Rapid trapping and label-free optical characterization of single nanoscale extracellular vesicles and nanoparticles in solution

Achieving high-efficiency, comprehensive analysis of single nanoparticles to determine their size, shape, and composition is essential for understanding particle heterogeneity with applications ranging from drug delivery to environmental monitoring. Existing techniques are hindered by low throughput, lengthy trapping times, irreversible particle adsorption, or limited characterization capabilities. Here, we introduce Interferometric Electrohydrodynamic Tweezers (IET), an integrated platform that combines rapid molecular trapping, interferometric scattering imaging, and Raman scattering to rapidly trap and characterize single nanoparticles within seconds in one integrated platform.

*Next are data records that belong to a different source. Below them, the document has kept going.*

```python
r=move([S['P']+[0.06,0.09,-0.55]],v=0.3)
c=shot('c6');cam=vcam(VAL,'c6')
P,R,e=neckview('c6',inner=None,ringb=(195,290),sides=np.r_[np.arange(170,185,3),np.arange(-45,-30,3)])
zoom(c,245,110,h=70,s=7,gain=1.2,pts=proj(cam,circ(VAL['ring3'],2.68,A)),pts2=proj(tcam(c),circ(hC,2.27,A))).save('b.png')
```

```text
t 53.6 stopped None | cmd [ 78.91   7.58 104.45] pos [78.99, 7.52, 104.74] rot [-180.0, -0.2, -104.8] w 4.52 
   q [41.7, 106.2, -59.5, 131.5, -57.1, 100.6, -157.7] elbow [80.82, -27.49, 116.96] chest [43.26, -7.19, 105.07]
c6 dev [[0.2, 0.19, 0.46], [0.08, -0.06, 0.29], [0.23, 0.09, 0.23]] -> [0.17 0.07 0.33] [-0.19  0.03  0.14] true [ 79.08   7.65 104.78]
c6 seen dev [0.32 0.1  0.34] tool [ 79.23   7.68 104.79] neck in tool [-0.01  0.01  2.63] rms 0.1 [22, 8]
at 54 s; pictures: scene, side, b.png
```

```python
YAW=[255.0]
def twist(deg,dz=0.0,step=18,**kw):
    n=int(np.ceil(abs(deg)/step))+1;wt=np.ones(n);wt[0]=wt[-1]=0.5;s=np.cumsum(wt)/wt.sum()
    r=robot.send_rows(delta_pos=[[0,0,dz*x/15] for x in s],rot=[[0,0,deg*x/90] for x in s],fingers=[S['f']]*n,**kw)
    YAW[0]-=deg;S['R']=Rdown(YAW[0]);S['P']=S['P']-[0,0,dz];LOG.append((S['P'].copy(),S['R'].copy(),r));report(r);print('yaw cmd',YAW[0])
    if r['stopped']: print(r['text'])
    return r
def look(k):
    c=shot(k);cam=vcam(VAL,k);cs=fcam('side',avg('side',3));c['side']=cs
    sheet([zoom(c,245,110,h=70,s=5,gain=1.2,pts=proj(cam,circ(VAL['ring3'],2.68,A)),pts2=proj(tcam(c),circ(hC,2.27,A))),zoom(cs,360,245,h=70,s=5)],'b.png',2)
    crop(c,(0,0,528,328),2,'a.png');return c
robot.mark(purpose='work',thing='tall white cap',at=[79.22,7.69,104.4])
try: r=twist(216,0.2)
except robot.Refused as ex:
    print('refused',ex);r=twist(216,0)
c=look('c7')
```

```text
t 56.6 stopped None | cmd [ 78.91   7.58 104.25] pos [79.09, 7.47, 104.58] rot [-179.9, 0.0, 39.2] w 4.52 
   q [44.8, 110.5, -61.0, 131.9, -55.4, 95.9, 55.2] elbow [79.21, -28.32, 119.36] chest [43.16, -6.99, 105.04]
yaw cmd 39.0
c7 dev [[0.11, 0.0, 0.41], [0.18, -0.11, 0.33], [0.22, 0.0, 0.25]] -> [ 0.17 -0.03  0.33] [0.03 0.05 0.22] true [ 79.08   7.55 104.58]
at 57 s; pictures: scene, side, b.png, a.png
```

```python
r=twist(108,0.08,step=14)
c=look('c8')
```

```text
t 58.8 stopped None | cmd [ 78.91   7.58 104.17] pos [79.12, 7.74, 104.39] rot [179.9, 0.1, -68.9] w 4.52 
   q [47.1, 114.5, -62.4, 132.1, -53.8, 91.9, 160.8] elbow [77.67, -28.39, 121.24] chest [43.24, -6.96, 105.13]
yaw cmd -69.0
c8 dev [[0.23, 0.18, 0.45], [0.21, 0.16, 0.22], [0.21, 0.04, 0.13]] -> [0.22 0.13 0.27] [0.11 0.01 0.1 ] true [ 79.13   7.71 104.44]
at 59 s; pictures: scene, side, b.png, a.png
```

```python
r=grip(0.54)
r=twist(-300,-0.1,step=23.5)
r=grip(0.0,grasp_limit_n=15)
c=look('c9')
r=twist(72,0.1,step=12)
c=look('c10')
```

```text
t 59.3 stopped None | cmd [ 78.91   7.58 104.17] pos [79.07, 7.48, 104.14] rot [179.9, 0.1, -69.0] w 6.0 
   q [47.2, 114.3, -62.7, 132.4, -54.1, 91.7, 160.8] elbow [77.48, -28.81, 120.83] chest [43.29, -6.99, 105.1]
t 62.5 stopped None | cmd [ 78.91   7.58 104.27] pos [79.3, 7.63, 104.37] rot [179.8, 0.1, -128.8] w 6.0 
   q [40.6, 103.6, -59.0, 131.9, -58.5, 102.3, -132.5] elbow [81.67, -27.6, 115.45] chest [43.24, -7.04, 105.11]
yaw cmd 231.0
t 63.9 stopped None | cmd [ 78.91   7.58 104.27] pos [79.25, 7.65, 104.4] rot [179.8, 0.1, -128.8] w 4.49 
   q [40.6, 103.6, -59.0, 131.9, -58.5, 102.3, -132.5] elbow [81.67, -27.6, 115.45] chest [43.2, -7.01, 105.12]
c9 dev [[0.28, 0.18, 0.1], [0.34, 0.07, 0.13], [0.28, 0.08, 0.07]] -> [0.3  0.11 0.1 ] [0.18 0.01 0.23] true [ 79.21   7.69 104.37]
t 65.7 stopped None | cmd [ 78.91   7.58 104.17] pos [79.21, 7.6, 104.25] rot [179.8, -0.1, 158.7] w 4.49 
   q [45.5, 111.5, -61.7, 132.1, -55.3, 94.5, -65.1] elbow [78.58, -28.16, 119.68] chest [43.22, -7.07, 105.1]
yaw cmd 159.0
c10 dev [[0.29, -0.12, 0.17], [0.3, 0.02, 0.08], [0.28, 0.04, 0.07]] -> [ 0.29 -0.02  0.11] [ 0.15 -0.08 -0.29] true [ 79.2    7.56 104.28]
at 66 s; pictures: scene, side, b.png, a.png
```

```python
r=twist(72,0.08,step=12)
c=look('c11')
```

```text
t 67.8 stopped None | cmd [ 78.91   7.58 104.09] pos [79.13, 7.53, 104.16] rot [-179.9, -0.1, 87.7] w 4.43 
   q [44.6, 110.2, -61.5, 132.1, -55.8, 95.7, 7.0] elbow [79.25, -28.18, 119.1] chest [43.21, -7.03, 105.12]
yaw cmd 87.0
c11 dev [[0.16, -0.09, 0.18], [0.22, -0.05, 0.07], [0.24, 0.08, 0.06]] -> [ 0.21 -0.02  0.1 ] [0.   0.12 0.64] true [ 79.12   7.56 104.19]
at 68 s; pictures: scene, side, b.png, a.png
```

The IET platform enables to perform both trapping and Raman analysis within seconds in contrast with laser trapping Raman spectroscopy that often require several minutes per measurement. Furthermore, the IET platform can also operate under low particle concentration media, where particle loading is slow for conventional laser trapping Raman spectroscopy approach. We demonstrate the platform's capabilities by trapping and characterizing the size and chemical composition of colloidal polymer beads and nanoscale extracellular vesicles (EVs), while trapped in solution. Our IET represents a powerful optofluidics platform for comprehensive characterization of nanoscale objects, opening new avenues in nanomedicine, environmental monitoring, and beyond.